One of the points often made in the book on the 1980s London mod scene is how hard it was to get hold of the source mod sounds unless you were well-off. There were not gorgeous collections like the Soul Jazz sets of Philadelphia roots. There were not even CDs. There wasn’t even Kent Records at the start of the ‘80s.

So, the capital’s new generation of mods sort of went the opposite way to their predecessors. They started out as lumpen mod proles, but those that stuck with it really refined their act, and erm “shaped up and sharpened up”. So the scene dreamers were wont to be wanting an original Sue 7” rather than a new parka. Which is how it should be.

And then there was Kent Records who as the ‘80s progressed did make available so many mod source sounds in an extremely classy manner. So it’s appropriate that it is Kent that has just released a sumptious CD called The Soul of Sue, with a tasty Guy Stevens photo on the cover. Stevens, the mod god who bridged the gap from running the UK arm of Sue in the ‘60s providing the young mods’ all-important r’n’b education to producing The Clash’s London Calling at the end of the ‘70s when the new generation of mods was finding its feet.

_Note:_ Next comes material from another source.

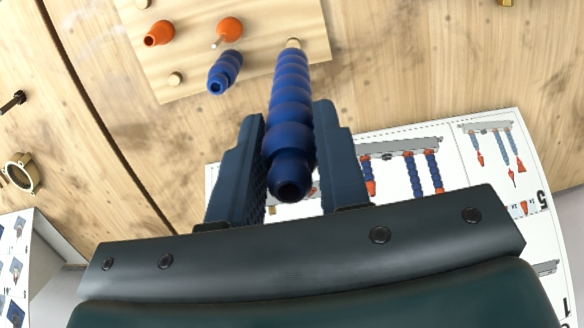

This Kent collection is an absolute goldmine and the ultimate mod private party soundtrack. One of the songs music loving Johnny Peel used to play a lot when I was knee high was the TV Personalities’ 'Part Time Punks', with its immortal reference to the young punks pogoing in their bedrooms (but only when their mums were out). Well, just as now we can have enjoy a sublime Sue soundtrack, and imagine we are out on the floor at The Scene club in our desert boots and black crew necks, so it was with the Peel show every night that the challenging sounds of everyone from the Gang Of Four and Delta 5 to the Prefects and Subway Sect would invade our bedrooms, mess with our minds, and leave us with crazy notions of what pop should be.

I really thought The Pop Group and Slits and Blue Orchids and Wah! and Wire were out and out pop. This strangeness is what I grew up with, and John Peel played all this music. We will never ever know if anyone else would’ve. We will never know if anyone other than Guy Stevens would have been in the right place at the right time to popularise black r’n’b in the ‘60s. We will never know if anyone other than Joe Strummer could have sung about the White Man In Hammersmith Palais. We will never know if anyone else could have changed the world of pop like the Ramones. We will never know if anyone else could have directly involved me in pop like Hurrah!

I will never forget hearing The Fall performing 'Industrial Estate' in session on the John Peel show on 15 June 1978. It’s all we talked about the next day at school. I was 14. Five years later I used to desperately hope John Peel would play 'Hip Hip' by Hurrah! every night. He didn’t. I can forgive him now. As Max Miller used to say: “You’ve got to like him ladies, there’ll never be another!”